One of the first mentions of the possibility of heart transplantation was by American medical researcher Simon Flexner, who declared in a reading of his paper on “Tendencies in Pathology” in the University of Chicago in 1907 that it would be possible in the then-future for diseased human organs substitution for healthy ones by surgery — including arteries, stomach, kidneys and heart.
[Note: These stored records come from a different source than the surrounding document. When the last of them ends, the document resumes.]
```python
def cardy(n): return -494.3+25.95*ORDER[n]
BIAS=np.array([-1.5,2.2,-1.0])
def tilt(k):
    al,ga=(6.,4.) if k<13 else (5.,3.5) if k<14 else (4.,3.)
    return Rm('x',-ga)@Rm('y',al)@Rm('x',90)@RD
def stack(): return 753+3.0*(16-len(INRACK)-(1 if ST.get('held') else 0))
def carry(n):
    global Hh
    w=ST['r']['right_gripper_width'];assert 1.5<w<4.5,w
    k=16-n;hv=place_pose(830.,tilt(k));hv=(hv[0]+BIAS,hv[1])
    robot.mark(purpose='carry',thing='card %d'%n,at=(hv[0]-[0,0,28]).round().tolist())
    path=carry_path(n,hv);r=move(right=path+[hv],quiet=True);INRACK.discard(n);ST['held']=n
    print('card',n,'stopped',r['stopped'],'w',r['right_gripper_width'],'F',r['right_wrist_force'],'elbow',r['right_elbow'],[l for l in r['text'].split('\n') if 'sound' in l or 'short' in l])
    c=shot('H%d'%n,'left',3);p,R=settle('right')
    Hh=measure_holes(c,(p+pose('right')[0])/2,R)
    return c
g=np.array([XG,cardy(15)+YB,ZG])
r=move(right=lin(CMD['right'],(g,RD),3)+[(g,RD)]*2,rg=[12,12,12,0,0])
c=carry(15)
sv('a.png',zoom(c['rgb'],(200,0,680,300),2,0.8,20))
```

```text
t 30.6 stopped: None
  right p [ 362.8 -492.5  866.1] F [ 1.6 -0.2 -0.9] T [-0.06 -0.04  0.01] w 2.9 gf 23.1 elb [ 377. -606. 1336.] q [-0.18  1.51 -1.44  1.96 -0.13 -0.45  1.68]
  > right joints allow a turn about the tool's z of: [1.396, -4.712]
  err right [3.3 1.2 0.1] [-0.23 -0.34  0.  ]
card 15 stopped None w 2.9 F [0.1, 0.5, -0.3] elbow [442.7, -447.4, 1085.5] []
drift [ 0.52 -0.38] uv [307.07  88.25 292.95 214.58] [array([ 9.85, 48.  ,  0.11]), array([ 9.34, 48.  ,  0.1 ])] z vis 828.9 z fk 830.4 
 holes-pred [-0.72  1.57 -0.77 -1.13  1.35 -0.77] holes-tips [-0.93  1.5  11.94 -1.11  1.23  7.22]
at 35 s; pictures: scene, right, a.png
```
Not having a human donor heart available, James D. Hardy of the University of Mississippi Medical Center transplanted the heart of a chimpanzee into the chest of a dying Boyd Rush in the early morning of Jan. 24, 1964. Hardy used a defibrillator to shock the heart to restart beating. This heart did beat in Rush's chest for 60 to 90 minutes (sources vary), and then Rush died without regaining consciousness. Although Hardy was a respected surgeon who had performed the world's first human-to-human lung transplant a year earlier, author Donald McRae states that Hardy could feel the "icy disdain" from fellow surgeons at the Sixth International Transplantation Conference several weeks after this attempt with the chimpanzee heart. Hardy had been inspired by the limited success of Keith Reemtsma at Tulane University in transplanting chimpanzee kidneys into human patients with kidney failure. The consent form Hardy asked Rush's step sister to sign did not include the possibility that a chimpanzee heart might be used, although Hardy stated that he did include this in verbal discussions.